On a fait plusieurs éditions du siècle de Louis 15. On en a envoié une à Mr De La Sourdiere pour être présentée à sa cousine, et on a mis des étiquettes aux pages où il est questions des choses les plus flatteuses pour les personnes intéressées. C'est une démarche dont qui que ce soit ne peut savoir mauvais gré, et qui peut faire un très bon éffet.

J'ai entendu parler comme vous d'une brochure traduite de l'anglais, intitulée, la paix perpétuelle. Il parait tous les huit jours quelque ouvrage dans ce goût en Hollande. On en a imprimé un catalogue que j'ai vu; il se monte à cent soixante et dix, et il est encor très incomplet. Il n'y a guères actuellement de jeunes gens un peu instruits qui ne veuillent essaier sa plume sur ces matières. D'Amilaville, Boulanger, celui qui a écrit sous le nom de Freret, ont fait une infinité de disciples. Pour moi je ne crois pas qu'étant parvenu à ma 76e année, on me mette au rang de ces jeunes gens. Quand je me suis amusé à écrire aulieu de jouer au wisk et au piquet, je n'ai écrit que pour la gloire de ma patrie. J'ai célébré Henri 4, Louis 14, Louis 15. J'ai fait quelques pièces de théâtre qui ont eu en leur tems un peu de succès. Les ouvrages qu'on m'impute ne peuvent rien dérober à l'honnêteté qui règne dans les ouvrages que j'ai faits. Je sais bien que tant que je respirerai je serai calomnié. Comme je suis à peu près en païs étranger les Frèrons ne manquent pas de m'attribuer tout ce qui est imprimé en Hollande, en Angleterre, en Suisse; mais j'espère que les gens de bien ne me sacrifieront pas aux Frérons.

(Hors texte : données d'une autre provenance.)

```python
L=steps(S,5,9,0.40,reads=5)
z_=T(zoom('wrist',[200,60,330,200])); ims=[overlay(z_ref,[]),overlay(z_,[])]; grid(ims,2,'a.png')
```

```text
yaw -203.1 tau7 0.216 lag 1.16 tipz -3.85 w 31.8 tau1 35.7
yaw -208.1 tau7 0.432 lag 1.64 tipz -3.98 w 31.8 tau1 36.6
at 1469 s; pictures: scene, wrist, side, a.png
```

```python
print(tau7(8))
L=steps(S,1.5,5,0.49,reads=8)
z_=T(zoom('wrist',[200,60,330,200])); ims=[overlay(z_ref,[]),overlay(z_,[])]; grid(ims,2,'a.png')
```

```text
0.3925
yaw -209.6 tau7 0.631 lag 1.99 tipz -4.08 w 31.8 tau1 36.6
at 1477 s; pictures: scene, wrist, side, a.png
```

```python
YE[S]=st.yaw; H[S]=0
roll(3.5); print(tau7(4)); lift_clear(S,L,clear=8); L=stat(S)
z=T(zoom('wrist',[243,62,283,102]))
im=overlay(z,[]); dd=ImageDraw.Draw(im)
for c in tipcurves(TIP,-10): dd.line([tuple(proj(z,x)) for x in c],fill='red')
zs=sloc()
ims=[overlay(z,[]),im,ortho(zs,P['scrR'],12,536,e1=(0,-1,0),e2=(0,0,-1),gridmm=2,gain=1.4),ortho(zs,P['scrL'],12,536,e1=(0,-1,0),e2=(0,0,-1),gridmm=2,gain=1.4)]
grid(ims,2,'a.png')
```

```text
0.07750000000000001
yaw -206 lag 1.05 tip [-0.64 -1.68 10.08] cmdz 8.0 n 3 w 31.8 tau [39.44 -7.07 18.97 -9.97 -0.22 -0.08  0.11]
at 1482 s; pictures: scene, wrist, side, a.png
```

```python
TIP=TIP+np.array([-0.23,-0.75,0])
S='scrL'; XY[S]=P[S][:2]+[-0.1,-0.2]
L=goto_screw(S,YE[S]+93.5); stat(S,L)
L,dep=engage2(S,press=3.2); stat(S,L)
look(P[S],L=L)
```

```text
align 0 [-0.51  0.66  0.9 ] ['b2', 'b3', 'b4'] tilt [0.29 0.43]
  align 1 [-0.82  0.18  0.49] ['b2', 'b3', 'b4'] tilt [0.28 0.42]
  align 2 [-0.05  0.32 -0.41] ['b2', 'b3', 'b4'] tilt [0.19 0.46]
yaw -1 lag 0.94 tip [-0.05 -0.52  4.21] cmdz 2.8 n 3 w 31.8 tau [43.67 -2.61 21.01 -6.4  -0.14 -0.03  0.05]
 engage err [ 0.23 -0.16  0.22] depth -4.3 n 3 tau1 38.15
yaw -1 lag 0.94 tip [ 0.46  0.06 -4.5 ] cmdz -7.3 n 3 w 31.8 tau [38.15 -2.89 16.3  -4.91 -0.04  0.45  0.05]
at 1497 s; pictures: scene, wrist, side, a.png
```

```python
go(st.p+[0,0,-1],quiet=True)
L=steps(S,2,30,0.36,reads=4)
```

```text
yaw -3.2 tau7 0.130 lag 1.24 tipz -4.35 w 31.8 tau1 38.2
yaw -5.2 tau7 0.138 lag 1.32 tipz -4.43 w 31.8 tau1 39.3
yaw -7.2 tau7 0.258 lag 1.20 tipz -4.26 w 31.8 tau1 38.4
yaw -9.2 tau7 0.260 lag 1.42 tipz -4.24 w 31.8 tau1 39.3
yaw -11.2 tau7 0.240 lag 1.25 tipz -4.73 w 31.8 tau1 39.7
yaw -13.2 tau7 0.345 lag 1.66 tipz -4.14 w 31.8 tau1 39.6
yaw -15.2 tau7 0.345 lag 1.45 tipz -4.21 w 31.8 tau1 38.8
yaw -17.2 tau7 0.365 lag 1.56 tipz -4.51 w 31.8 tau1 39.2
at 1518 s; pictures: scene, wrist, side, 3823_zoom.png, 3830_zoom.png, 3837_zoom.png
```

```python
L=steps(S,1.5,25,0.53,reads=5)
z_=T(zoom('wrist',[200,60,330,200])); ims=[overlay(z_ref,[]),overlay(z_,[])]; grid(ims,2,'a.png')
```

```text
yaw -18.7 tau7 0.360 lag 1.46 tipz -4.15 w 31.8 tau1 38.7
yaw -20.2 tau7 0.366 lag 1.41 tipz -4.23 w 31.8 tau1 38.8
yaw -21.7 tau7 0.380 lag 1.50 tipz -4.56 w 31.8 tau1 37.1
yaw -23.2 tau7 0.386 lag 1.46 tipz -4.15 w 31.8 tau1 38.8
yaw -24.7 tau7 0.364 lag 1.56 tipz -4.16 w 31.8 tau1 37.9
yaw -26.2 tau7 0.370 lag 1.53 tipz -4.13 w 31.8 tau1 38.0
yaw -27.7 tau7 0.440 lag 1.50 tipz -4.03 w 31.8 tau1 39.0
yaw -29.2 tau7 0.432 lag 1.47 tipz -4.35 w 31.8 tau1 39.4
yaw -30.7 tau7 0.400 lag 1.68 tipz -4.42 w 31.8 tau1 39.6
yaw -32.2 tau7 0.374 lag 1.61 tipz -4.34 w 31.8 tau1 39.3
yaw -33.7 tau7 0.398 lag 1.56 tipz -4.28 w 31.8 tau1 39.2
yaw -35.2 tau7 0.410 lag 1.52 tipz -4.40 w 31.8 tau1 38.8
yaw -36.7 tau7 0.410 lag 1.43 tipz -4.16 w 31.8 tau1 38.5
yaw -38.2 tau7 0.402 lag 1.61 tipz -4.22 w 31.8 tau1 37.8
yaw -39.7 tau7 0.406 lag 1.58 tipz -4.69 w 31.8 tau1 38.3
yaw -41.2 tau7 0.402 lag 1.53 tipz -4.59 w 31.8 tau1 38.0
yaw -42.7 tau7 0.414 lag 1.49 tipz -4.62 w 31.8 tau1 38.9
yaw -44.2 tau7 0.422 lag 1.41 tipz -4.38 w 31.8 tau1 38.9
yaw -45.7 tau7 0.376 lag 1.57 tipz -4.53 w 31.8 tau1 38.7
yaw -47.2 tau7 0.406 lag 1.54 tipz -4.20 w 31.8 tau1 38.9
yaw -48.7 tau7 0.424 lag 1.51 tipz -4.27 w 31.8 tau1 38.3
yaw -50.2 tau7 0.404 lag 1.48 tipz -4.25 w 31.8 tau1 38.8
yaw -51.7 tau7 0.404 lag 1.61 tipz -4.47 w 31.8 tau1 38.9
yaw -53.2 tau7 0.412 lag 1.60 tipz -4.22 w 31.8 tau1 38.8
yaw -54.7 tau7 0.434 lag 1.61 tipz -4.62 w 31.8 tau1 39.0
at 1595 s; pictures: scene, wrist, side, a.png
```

Pour juger des injustices qu'on me fait souvenez vous du catécumêne; tout le monde me l'a imputé; vous en connaissez l'auteur; il a fait plusieurs petits enfants dont il m'a fait passer pour le père. Ce procédé n'est pas légitime; cependant je me tais. Vous m'avouerez que j'ai dumoins la vertu de la patience.

Cette patience est bien éxercée par les maux dont je souffre. J'ai souvent des avertissements qui me disent que je n'ai pas longtems à vivre. Soiez bien sûre que je mourrai en vous aimant.